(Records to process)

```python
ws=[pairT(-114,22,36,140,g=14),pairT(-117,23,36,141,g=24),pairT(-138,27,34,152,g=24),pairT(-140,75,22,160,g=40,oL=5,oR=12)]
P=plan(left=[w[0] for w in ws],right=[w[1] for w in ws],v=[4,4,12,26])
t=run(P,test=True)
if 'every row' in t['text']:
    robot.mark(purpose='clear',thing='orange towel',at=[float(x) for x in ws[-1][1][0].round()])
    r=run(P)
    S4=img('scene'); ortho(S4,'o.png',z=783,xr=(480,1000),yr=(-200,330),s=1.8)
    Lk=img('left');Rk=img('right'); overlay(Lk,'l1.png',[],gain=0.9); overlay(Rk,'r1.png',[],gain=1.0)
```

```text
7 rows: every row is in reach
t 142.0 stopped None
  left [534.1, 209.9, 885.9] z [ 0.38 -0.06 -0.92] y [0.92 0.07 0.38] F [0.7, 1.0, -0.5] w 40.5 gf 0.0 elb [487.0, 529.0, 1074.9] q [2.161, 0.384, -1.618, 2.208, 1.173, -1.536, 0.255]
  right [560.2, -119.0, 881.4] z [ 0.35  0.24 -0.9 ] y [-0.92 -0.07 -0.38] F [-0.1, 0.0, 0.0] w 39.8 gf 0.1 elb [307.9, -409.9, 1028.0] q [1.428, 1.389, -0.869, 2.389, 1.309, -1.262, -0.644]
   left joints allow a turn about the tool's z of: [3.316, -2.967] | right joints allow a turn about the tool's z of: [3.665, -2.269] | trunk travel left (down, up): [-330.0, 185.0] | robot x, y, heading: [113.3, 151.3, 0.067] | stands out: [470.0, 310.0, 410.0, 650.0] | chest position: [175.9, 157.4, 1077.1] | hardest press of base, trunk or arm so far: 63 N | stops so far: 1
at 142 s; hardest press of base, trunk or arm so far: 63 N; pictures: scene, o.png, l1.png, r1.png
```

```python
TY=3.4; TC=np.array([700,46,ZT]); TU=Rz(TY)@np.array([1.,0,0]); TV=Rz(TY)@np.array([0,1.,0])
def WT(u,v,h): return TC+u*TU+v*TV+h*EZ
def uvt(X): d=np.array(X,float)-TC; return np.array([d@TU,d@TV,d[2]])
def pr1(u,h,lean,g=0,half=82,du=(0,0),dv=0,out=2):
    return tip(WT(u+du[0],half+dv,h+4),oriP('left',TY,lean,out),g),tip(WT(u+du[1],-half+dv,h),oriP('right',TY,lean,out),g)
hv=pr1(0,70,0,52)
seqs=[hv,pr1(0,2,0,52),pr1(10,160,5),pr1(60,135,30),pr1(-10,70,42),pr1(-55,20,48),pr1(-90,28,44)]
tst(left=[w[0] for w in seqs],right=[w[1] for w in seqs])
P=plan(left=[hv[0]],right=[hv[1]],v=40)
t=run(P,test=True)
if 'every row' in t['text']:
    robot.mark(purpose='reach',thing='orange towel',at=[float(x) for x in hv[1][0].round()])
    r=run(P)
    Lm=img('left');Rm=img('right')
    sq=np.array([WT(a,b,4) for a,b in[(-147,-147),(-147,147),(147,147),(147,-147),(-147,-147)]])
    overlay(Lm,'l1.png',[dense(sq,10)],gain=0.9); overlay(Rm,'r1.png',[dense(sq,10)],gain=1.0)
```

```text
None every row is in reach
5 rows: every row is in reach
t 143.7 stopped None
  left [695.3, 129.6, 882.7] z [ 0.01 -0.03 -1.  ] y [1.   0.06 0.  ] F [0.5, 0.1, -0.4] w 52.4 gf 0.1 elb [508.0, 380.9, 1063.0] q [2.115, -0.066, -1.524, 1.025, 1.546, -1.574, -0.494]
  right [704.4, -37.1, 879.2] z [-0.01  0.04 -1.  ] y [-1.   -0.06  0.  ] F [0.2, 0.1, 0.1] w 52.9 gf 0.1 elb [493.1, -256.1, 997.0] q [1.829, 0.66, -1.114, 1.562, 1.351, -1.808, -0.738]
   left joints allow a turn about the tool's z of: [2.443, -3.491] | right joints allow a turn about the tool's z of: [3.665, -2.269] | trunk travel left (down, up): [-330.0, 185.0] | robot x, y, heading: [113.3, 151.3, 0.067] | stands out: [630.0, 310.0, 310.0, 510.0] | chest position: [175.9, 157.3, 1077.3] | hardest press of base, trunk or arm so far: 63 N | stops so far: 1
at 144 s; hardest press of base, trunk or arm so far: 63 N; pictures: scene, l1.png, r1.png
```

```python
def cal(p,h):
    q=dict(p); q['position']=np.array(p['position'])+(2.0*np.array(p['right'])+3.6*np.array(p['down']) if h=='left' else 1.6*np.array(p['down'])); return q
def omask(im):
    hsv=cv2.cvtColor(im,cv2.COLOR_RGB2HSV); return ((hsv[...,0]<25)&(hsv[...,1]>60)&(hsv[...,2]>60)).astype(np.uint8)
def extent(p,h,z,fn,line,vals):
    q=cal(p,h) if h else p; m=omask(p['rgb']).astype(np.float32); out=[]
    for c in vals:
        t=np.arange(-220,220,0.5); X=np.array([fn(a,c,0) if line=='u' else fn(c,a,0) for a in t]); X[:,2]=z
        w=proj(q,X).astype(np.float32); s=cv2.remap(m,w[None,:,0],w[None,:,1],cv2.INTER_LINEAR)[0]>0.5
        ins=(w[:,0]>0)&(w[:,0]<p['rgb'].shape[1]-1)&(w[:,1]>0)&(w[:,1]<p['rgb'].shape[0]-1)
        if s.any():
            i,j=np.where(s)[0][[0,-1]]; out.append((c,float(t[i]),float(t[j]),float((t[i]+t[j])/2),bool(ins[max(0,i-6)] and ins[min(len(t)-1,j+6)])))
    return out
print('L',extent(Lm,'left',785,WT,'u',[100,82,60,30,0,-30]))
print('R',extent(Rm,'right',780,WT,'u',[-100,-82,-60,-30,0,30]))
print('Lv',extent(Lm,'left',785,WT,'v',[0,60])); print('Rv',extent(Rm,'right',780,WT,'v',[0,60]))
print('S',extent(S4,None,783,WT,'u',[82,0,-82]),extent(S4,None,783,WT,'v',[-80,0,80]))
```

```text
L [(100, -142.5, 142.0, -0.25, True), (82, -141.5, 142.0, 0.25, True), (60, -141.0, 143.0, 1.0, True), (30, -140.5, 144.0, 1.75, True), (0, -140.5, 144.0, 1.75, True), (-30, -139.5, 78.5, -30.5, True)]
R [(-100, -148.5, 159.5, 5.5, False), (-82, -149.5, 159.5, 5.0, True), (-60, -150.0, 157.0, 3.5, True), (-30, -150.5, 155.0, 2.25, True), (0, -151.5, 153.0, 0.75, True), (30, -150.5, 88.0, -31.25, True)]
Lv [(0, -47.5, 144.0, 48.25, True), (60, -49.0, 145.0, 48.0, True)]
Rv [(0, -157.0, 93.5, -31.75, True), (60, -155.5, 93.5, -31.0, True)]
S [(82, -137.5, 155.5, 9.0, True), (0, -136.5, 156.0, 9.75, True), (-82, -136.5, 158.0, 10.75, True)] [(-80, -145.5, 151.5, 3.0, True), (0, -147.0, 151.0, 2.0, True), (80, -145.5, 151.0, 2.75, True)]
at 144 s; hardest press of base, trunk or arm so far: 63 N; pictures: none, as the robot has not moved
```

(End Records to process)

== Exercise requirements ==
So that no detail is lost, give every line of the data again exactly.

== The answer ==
```python
ws=[pairT(-114,22,36,140,g=14),pairT(-117,23,36,141,g=24),pairT(-138,27,34,152,g=24),pairT(-140,75,22,160,g=40,oL=5,oR=12)]
P=plan(left=[w[0] for w in ws],right=[w[1] for w in ws],v=[4,4,12,26])
t=run(P,test=True)
if 'every row' in t['text']:
    robot.mark(purpose='clear',thing='orange towel',at=[float(x) for x in ws[-1][1][0].round()])
    r=run(P)
    S4=img('scene'); ortho(S4,'o.png',z=783,xr=(480,1000),yr=(-200,330),s=1.8)
    Lk=img('left');Rk=img('right'); overlay(Lk,'l1.png',[],gain=0.9); overlay(Rk,'r1.png',[],gain=1.0)
```

```text
7 rows: every row is in reach
t 142.0 stopped None
  left [534.1, 209.9, 885.9] z [ 0.38 -0.06 -0.92] y [0.92 0.07 0.38] F [0.7, 1.0, -0.5] w 40.5 gf 0.0 elb [487.0, 529.0, 1074.9] q [2.161, 0.384, -1.618, 2.208, 1.173, -1.536, 0.255]
  right [560.2, -119.0, 881.4] z [ 0.35  0.24 -0.9 ] y [-0.92 -0.07 -0.38] F [-0.1, 0.0, 0.0] w 39.8 gf 0.1 elb [307.9, -409.9, 1028.0] q [1.428, 1.389, -0.869, 2.389, 1.309, -1.262, -0.644]
   left joints allow a turn about the tool's z of: [3.316, -2.967] | right joints allow a turn about the tool's z of: [3.665, -2.269] | trunk travel left (down, up): [-330.0, 185.0] | robot x, y, heading: [113.3, 151.3, 0.067] | stands out: [470.0, 310.0, 410.0, 650.0] | chest position: [175.9, 157.4, 1077.1] | hardest press of base, trunk or arm so far: 63 N | stops so far: 1
at 142 s; hardest press of base, trunk or arm so far: 63 N; pictures: scene, o.png, l1.png, r1.png
```

```python
TY=3.4; TC=np.array([700,46,ZT]); TU=Rz(TY)@np.array([1.,0,0]); TV=Rz(TY)@np.array([0,1.,0])
def WT(u,v,h): return TC+u*TU+v*TV+h*EZ
def uvt(X): d=np.array(X,float)-TC; return np.array([d@TU,d@TV,d[2]])
def pr1(u,h,lean,g=0,half=82,du=(0,0),dv=0,out=2):
    return tip(WT(u+du[0],half+dv,h+4),oriP('left',TY,lean,out),g),tip(WT(u+du[1],-half+dv,h),oriP('right',TY,lean,out),g)
hv=pr1(0,70,0,52)
seqs=[hv,pr1(0,2,0,52),pr1(10,160,5),pr1(60,135,30),pr1(-10,70,42),pr1(-55,20,48),pr1(-90,28,44)]
tst(left=[w[0] for w in seqs],right=[w[1] for w in seqs])
P=plan(left=[hv[0]],right=[hv[1]],v=40)
t=run(P,test=True)
if 'every row' in t['text']:
    robot.mark(purpose='reach',thing='orange towel',at=[float(x) for x in hv[1][0].round()])
    r=run(P)
    Lm=img('left');Rm=img('right')
    sq=np.array([WT(a,b,4) for a,b in[(-147,-147),(-147,147),(147,147),(147,-147),(-147,-147)]])
    overlay(Lm,'l1.png',[dense(sq,10)],gain=0.9); overlay(Rm,'r1.png',[dense(sq,10)],gain=1.0)
```

```text
None every row is in reach
5 rows: every row is in reach
t 143.7 stopped None
  left [695.3, 129.6, 882.7] z [ 0.01 -0.03 -1.  ] y [1.   0.06 0.  ] F [0.5, 0.1, -0.4] w 52.4 gf 0.1 elb [508.0, 380.9, 1063.0] q [2.115, -0.066, -1.524, 1.025, 1.546, -1.574, -0.494]
  right [704.4, -37.1, 879.2] z [-0.01  0.04 -1.  ] y [-1.   -0.06  0.  ] F [0.2, 0.1, 0.1] w 52.9 gf 0.1 elb [493.1, -256.1, 997.0] q [1.829, 0.66, -1.114, 1.562, 1.351, -1.808, -0.738]
   left joints allow a turn about the tool's z of: [2.443, -3.491] | right joints allow a turn about the tool's z of: [3.665, -2.269] | trunk travel left (down, up): [-330.0, 185.0] | robot x, y, heading: [113.3, 151.3, 0.067] | stands out: [630.0, 310.0, 310.0, 510.0] | chest position: [175.9, 157.3, 1077.3] | hardest press of base, trunk or arm so far: 63 N | stops so far: 1
at 144 s; hardest press of base, trunk or arm so far: 63 N; pictures: scene, l1.png, r1.png
```

```python
def cal(p,h):
    q=dict(p); q['position']=np.array(p['position'])+(2.0*np.array(p['right'])+3.6*np.array(p['down']) if h=='left' else 1.6*np.array(p['down'])); return q
def omask(im):
    hsv=cv2.cvtColor(im,cv2.COLOR_RGB2HSV); return ((hsv[...,0]<25)&(hsv[...,1]>60)&(hsv[...,2]>60)).astype(np.uint8)
def extent(p,h,z,fn,line,vals):
    q=cal(p,h) if h else p; m=omask(p['rgb']).astype(np.float32); out=[]
    for c in vals:
        t=np.arange(-220,220,0.5); X=np.array([fn(a,c,0) if line=='u' else fn(c,a,0) for a in t]); X[:,2]=z
        w=proj(q,X).astype(np.float32); s=cv2.remap(m,w[None,:,0],w[None,:,1],cv2.INTER_LINEAR)[0]>0.5
        ins=(w[:,0]>0)&(w[:,0]<p['rgb'].shape[1]-1)&(w[:,1]>0)&(w[:,1]<p['rgb'].shape[0]-1)
        if s.any():
            i,j=np.where(s)[0][[0,-1]]; out.append((c,float(t[i]),float(t[j]),float((t[i]+t[j])/2),bool(ins[max(0,i-6)] and ins[min(len(t)-1,j+6)])))
    return out
print('L',extent(Lm,'left',785,WT,'u',[100,82,60,30,0,-30]))
print('R',extent(Rm,'right',780,WT,'u',[-100,-82,-60,-30,0,30]))
print('Lv',extent(Lm,'left',785,WT,'v',[0,60])); print('Rv',extent(Rm,'right',780,WT,'v',[0,60]))
print('S',extent(S4,None,783,WT,'u',[82,0,-82]),extent(S4,None,783,WT,'v',[-80,0,80]))
```

```text
L [(100, -142.5, 142.0, -0.25, True), (82, -141.5, 142.0, 0.25, True), (60, -141.0, 143.0, 1.0, True), (30, -140.5, 144.0, 1.75, True), (0, -140.5, 144.0, 1.75, True), (-30, -139.5, 78.5, -30.5, True)]
R [(-100, -148.5, 159.5, 5.5, False), (-82, -149.5, 159.5, 5.0, True), (-60, -150.0, 157.0, 3.5, True), (-30, -150.5, 155.0, 2.25, True), (0, -151.5, 153.0, 0.75, True), (30, -150.5, 88.0, -31.25, True)]
Lv [(0, -47.5, 144.0, 48.25, True), (60, -49.0, 145.0, 48.0, True)]
Rv [(0, -157.0, 93.5, -31.75, True), (60, -155.5, 93.5, -31.0, True)]
S [(82, -137.5, 155.5, 9.0, True), (0, -136.5, 156.0, 9.75, True), (-82, -136.5, 158.0, 10.75, True)] [(-80, -145.5, 151.5, 3.0, True), (0, -147.0, 151.0, 2.0, True), (80, -145.5, 151.0, 2.75, True)]
at 144 s; hardest press of base, trunk or arm so far: 63 N; pictures: none, as the robot has not moved
```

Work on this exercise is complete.